The media’s aid in this issue is indisputable and can be seen through various ads and platforms. Whether it be in commercials promoting dietary plans that claim to help you shave off X amount of weight in an unreasonable amount of time, or social media ads promoting items such as compression pants or waist trainer belts promising you a flat stomach or a cinched waist. They’re traps. Individually, these ads are short lived — nothing but a tap or scroll, but when these advertisements are constantly boosted on the media and shoved down consumers’ throats, the sales correlate. They take advantage of peoples’ desire to fit into society’s detrimental construct and use it for their own benefit, leaving your pockets empty and aspirations unfulfilled. 

“Eating disorder helplines usually comply with HIPAA Privacy Policies, which means that the call is confidential unless there is a reason to suspect that the caller intends to hurt themselves or someone else. If concerns about confidentiality are preventing someone from calling, they can ask the responder about the hotline’s privacy policy before engaging in conversation.” Information from: The Recovery Village

Social media can be considered to be the devil’s advocate for the standard. Two popular platforms, Instagram and TikTok, are well known for people posting photos and videos when they “look their best” you could say. “I can’t even tell you the amount of times I see influencers dressed up in designer clothes, wearing too much makeup and calling it the ‘natural’ look. There’s nothing natural in pursuing a fake reality,” said senior Jocelyn Lee. “It’s okay to feel yourself, but I don’t think it’s right to put on a facade saying that it’s natural. It blurs the line between beauty and phony.”

Advertisements for clothing, in particular swimwear, also play a role in the standard.
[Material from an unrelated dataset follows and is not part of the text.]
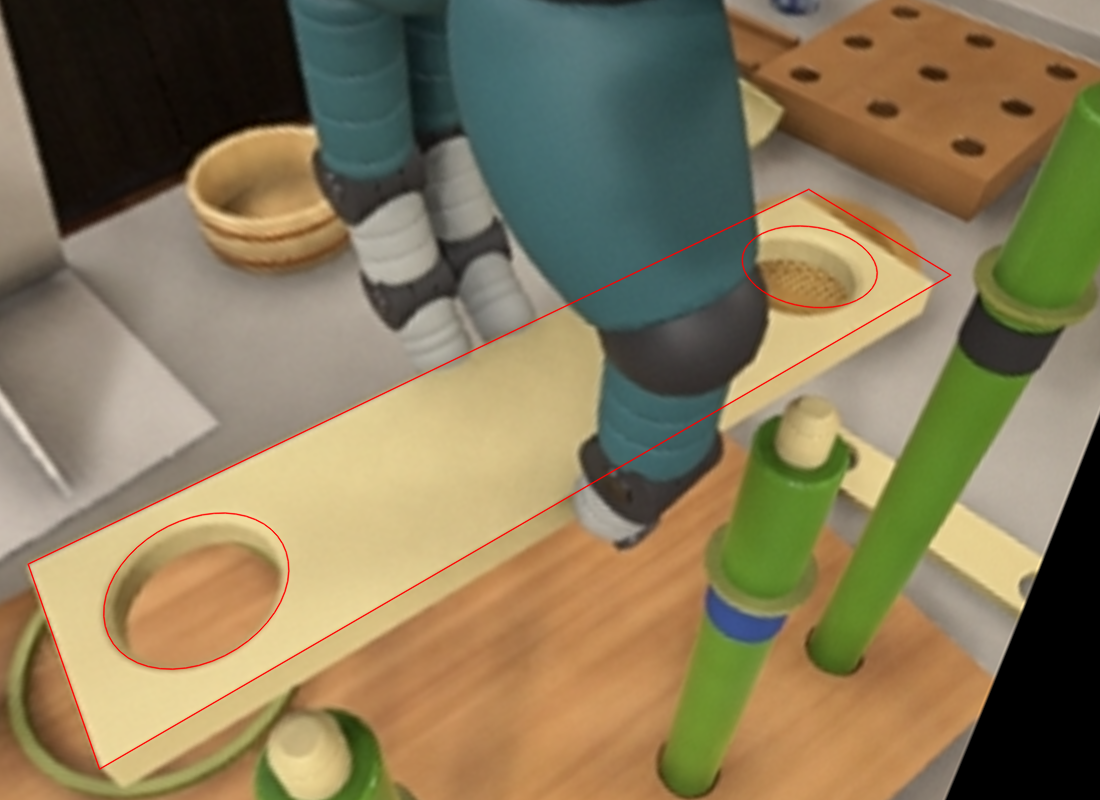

There’s nothing inherently wrong with advertisement, but the issue here is the same body type being advertised in them. The same “perfect bodied” model. It brings up the core question: what is being advertised, the clothing or the model? When asked for her opinion, senior Haley Sabo said, “[The beauty standard] is really dictated by whatever fits the male gaze. Whatever men think is hot becomes the beauty standard. It happens with fashion, for example female-equivalent sports in the olympics have super provocative outfits and for what? It puts women in a box because of something men like to look at.” The idea of ‘perfection’ and the cookie cutter physique is a damaging construct. 
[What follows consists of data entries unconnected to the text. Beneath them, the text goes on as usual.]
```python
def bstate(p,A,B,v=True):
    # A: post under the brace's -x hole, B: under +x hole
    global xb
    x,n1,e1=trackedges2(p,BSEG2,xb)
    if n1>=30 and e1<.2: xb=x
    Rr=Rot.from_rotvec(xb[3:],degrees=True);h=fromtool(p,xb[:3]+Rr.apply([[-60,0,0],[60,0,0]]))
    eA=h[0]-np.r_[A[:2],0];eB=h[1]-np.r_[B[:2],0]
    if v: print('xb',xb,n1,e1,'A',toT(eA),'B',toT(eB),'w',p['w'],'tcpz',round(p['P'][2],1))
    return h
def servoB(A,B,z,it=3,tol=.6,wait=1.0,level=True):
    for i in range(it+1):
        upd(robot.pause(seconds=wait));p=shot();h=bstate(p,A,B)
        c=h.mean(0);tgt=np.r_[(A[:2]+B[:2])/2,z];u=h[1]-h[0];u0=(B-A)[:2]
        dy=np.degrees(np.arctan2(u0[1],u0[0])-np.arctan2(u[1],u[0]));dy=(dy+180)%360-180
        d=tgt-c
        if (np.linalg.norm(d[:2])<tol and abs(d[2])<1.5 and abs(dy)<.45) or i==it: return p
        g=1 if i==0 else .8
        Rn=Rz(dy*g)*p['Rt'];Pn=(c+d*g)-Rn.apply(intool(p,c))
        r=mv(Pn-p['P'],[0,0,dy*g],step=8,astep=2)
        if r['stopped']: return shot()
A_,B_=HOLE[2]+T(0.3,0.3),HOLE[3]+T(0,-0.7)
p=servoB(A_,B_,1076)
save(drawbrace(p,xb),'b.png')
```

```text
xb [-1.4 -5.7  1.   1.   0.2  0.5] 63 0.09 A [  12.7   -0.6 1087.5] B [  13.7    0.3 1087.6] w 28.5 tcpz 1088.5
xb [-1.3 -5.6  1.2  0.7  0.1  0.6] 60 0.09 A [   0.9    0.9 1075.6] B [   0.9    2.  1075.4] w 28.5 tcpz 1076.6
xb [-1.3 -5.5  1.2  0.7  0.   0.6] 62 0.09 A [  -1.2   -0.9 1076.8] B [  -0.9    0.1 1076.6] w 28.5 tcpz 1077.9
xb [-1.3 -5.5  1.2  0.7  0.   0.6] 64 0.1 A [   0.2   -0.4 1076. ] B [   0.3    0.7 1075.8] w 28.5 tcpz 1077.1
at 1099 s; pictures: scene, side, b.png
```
We see eating disorders on the news, TV and on the other media, but what is sheltered is facing these issues in our own community. We never think that it could affect one of us, or even the ones we love most, but it’s a difficult realization that simply isn’t reality. Senior Mikayla Wagner shared her own story with an eating disorder, “It first stemmed from being anxious all of the time. If I ate something, I would feel as if I had to throw up. It got to the point where I realized I hadn’t eaten in about a week. One morning I went to stand up, felt weird, everything started to blur, passed out and went to the hospital. I was hooked up to multiple IV’s because the doctor told me I barely had any nutrition in my body. This happened again two weeks later.” Anxiety, in Wagner’s case, was rooted from body shaming, which also plays a huge role in the mindset of what beauty should look like. “I would wear short shorts or dresses that I liked, and would get pushed down for showing it off. It was often referred to as ‘too revealing’ and ‘asking for attention.’” 
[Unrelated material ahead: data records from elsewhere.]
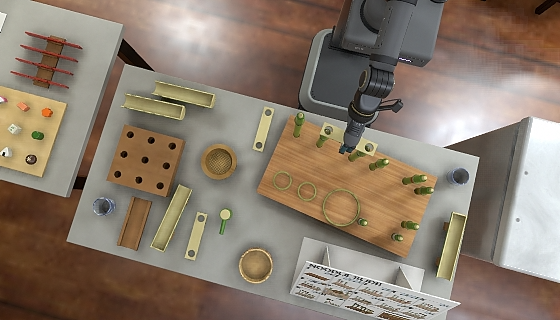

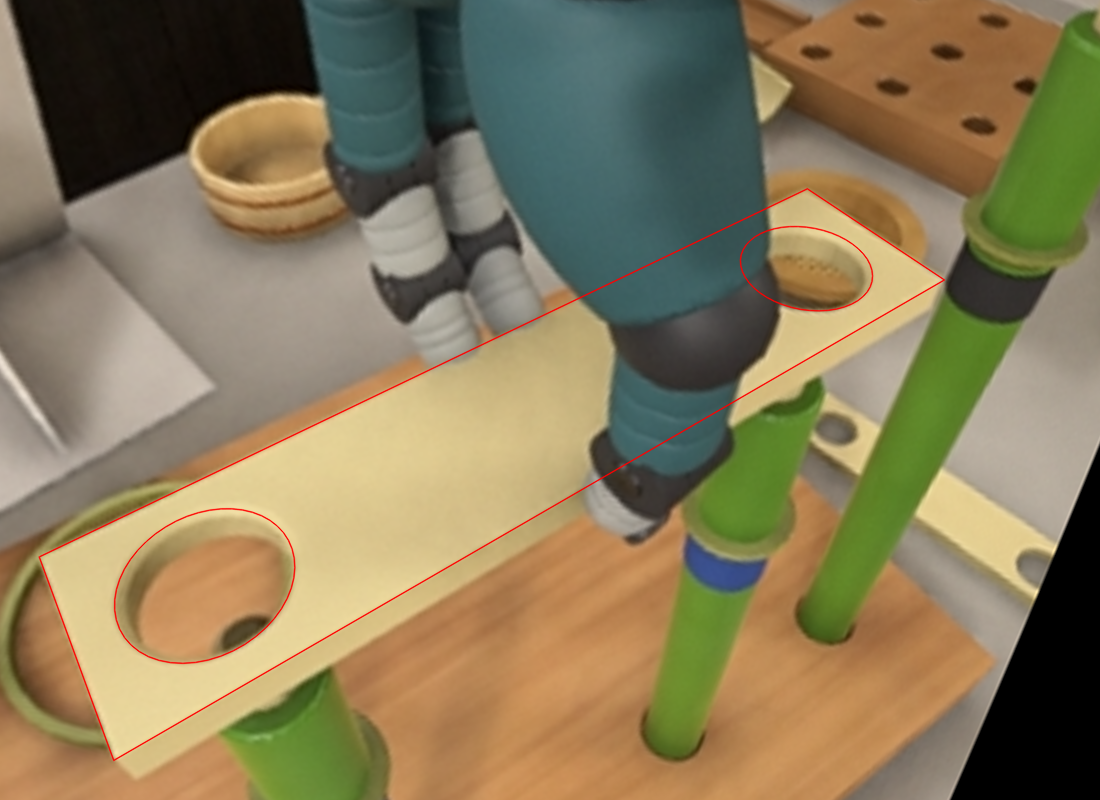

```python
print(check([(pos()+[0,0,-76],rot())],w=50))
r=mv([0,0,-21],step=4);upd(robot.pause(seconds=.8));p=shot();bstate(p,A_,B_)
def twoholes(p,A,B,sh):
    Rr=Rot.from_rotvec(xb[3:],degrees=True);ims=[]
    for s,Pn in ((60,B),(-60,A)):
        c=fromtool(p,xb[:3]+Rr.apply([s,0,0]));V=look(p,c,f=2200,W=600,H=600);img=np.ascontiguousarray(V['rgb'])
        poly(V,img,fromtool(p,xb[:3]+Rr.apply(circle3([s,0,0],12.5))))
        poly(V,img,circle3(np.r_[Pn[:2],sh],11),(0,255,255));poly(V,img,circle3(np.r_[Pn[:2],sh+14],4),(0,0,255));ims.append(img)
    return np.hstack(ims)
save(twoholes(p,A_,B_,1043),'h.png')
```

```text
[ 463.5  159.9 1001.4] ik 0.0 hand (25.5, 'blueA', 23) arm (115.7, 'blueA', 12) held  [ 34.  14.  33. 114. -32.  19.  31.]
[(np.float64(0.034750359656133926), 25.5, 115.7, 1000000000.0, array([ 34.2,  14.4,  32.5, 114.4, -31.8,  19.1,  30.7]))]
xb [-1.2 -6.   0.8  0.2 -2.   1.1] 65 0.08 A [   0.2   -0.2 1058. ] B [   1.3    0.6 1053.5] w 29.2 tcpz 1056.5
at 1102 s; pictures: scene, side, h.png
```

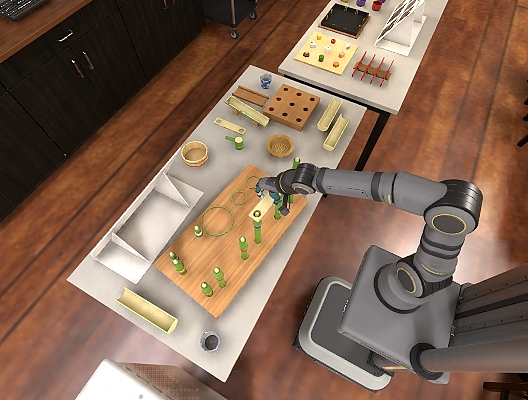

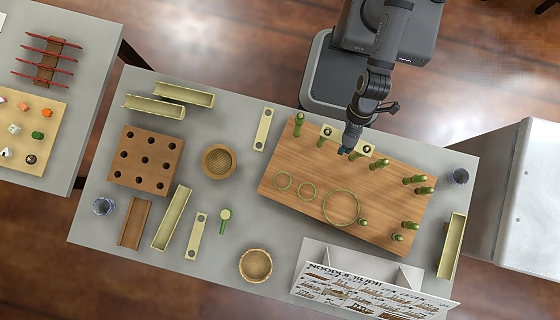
While it’s used for fun and creativity, makeup is also a tool for people to indulge in to help cover up acne, scars, blemishes, etc. The beauty standard for the face has always included clear skin, but why? We’re all teenagers going through hormones and the majority of teenagers experience acne to some degree, so why do we try to hide it? No one should feel pressure to cover up what’s natural and quite normal. “I told myself, ‘you know what Mikayla, this is what you look like so might as well embrace it.’ It took time for me to realize that no amount of makeup was going to change my facial structure, no matter how much I wanted it to,” said Wagner.